Fic of Pretentiousness, aka The Fic Which Stole My -Life-
Title: Dulce Et Decorum Est Fandom: Hikaru no Go Characters: Akari, Sai Notes: My entry for the blind-go challenge Word Count: ~3,000 Rating: PG
Dulce Et Decorum Est, Pro Fatum Mori
/ / I cannot believe that God plays dice with the universe / / ~ Albert Einstein
Rain streaming down her face, Akari shook her hair out of the way and glared, grumbling to herself, at the back of her best friend’s head. She didn’t know how it happened, but every time Hikaru came up with some strange idea, she always ended up dragged along in his wake. She’d almost dared to hope that, after their last escapade (which had involved trains, sliding doors, and looking very penitent in front of the station manager when commuters had complained) he’d finally found a bit of maturity.
The fact that they were currently dripping on the floor of his grandpa’s hall in the middle of a thunderstorm suggested that perhaps she’d hoped too soon. Verging on resigned, she followed Hikaru up a set of old wooden stairs to a dark, dusty attic.
“Hikaru, are you sure we should be here?” Rain was still pounding outside, muffled by the roof and the silence of the attic. Akari shivered; she was soaked through. And the attic was full of strange shapes….
“It’s fine.” His voice was bored, slightly contemptuous, “We probably won’t even find anything.”
“Well, then, turn on a light or something! It’s too dark in here.” It really was; she could barely see her hands in front of her face, let alone her feet.
“Che. Are you scared, Akari?” Hikaru joked, fumbling for a switch which hummed to life just in time for her to collapse with a muffled yelp half-in and half-out a large box. “Akari?!” He started towards her quickly, but slowed when movement showed she was fine. “Did you find something?”
“Yeah…. some kind of old wooden board,” she said, wriggling out and lifting the block with her, heaving against the weight. “Looks like connect-five.”
“Looks old. I could probably get quite a bit for it at some boring antiques shop,” Hikaru mused, eyeing it contemplatively.
“I still don’t think it’s right. This feels like stealing to me. Besides, you won’t get much for it with this stain on the corner.” Akari scratched at the dark splatters curiously with the corner of her jacket, but they had sunk too deeply into the wood to flake off. “I wonder how that got there.”
“Grandpa never comes up here; I don’t think he could even climb the stairs!

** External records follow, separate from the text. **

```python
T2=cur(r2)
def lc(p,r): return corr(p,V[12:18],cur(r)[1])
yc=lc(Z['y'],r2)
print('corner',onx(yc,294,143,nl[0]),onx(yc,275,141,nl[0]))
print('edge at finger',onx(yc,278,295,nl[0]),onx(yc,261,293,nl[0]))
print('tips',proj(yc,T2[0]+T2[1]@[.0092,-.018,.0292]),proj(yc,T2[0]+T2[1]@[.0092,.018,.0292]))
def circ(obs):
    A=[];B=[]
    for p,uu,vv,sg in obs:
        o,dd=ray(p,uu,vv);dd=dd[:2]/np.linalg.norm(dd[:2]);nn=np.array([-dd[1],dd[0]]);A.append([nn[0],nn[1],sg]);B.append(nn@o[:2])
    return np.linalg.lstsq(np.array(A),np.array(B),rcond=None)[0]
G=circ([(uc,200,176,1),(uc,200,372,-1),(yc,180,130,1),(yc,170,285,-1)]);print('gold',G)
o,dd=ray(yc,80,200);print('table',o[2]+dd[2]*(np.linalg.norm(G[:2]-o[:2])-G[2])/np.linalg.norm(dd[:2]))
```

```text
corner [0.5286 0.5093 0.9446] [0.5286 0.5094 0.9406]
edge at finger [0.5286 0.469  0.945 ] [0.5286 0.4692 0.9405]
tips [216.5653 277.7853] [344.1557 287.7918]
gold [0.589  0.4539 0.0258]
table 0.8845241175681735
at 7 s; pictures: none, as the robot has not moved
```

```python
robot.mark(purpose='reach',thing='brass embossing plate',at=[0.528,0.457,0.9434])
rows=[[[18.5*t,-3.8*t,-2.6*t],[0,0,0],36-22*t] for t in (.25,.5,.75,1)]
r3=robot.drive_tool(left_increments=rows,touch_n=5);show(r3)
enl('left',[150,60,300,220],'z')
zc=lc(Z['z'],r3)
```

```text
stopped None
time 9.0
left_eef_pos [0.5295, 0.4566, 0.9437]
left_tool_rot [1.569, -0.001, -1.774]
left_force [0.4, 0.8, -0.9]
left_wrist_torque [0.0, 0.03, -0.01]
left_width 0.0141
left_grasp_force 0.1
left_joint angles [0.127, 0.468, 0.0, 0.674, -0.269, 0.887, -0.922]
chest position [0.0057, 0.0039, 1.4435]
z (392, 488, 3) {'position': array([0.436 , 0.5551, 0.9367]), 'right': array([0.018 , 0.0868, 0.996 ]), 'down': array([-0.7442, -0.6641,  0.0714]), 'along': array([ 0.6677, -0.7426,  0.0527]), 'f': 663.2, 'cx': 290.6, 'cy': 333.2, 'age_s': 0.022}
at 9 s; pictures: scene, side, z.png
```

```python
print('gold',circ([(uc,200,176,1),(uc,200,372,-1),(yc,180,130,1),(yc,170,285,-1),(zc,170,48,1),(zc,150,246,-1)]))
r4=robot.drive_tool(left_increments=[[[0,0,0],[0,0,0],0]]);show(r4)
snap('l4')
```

And what stain?” Hikaru scoffed, “It looks fine to me.”
“That one!” Exasperated, Akari pointed at the brown marks distorting the grain of the wood across a good quarter of the board.
“There’s nothing there!”
“Yes there is!”
“No there isn’t!”
“Fine! You’re just blind then!” Huffing, Akari turned her back on Hikaru, focusing again on the cross-hatched wood.
“You… can see it?” The voice was hesitant, almost tremulous.
Annoyed, Akari replied “Of course I can! That’s what I keep saying!”
“You can hear me?!”
“Are you being deliberately stupid!” She swivelled on the floor, glaring fiercely at the confused look on Hikaru’s face.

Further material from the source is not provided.